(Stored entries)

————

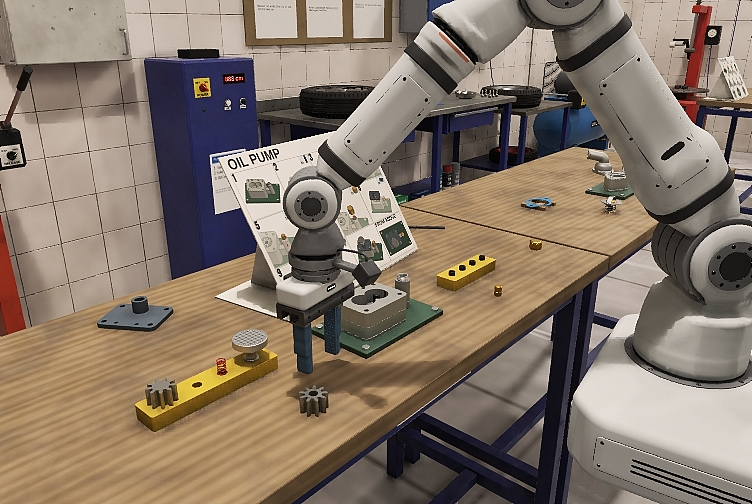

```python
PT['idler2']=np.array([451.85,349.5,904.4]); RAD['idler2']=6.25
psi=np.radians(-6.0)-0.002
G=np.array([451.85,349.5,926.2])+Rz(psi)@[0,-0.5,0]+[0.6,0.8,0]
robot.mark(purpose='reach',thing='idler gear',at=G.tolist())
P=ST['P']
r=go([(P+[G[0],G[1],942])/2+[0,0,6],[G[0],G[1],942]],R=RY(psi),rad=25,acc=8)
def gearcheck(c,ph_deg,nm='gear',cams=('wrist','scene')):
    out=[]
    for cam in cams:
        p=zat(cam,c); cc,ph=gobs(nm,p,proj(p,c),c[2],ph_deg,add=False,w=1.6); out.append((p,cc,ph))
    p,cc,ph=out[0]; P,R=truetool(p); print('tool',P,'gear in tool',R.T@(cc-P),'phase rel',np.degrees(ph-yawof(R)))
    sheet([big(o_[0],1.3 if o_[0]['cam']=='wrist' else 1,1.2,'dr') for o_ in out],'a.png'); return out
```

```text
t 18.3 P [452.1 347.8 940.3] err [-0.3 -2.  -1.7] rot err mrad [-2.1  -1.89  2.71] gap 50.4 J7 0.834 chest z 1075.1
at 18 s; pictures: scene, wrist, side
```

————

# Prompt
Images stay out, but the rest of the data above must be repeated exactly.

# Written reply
```python
PT['idler2']=np.array([451.85,349.5,904.4]); RAD['idler2']=6.25
psi=np.radians(-6.0)-0.002
G=np.array([451.85,349.5,926.2])+Rz(psi)@[0,-0.5,0]+[0.6,0.8,0]
robot.mark(purpose='reach',thing='idler gear',at=G.tolist())
P=ST['P']
r=go([(P+[G[0],G[1],942])/2+[0,0,6],[G[0],G[1],942]],R=RY(psi),rad=25,acc=8)
def gearcheck(c,ph_deg,nm='gear',cams=('wrist','scene')):
    out=[]
    for cam in cams:
        p=zat(cam,c); cc,ph=gobs(nm,p,proj(p,c),c[2],ph_deg,add=False,w=1.6); out.append((p,cc,ph))
    p,cc,ph=out[0]; P,R=truetool(p); print('tool',P,'gear in tool',R.T@(cc-P),'phase rel',np.degrees(ph-yawof(R)))
    sheet([big(o_[0],1.3 if o_[0]['cam']=='wrist' else 1,1.2,'dr') for o_ in out],'a.png'); return out
```

```text
t 18.3 P [452.1 347.8 940.3] err [-0.3 -2.  -1.7] rot err mrad [-2.1  -1.89  2.71] gap 50.4 J7 0.834 chest z 1075.1
at 18 s; pictures: scene, wrist, side
```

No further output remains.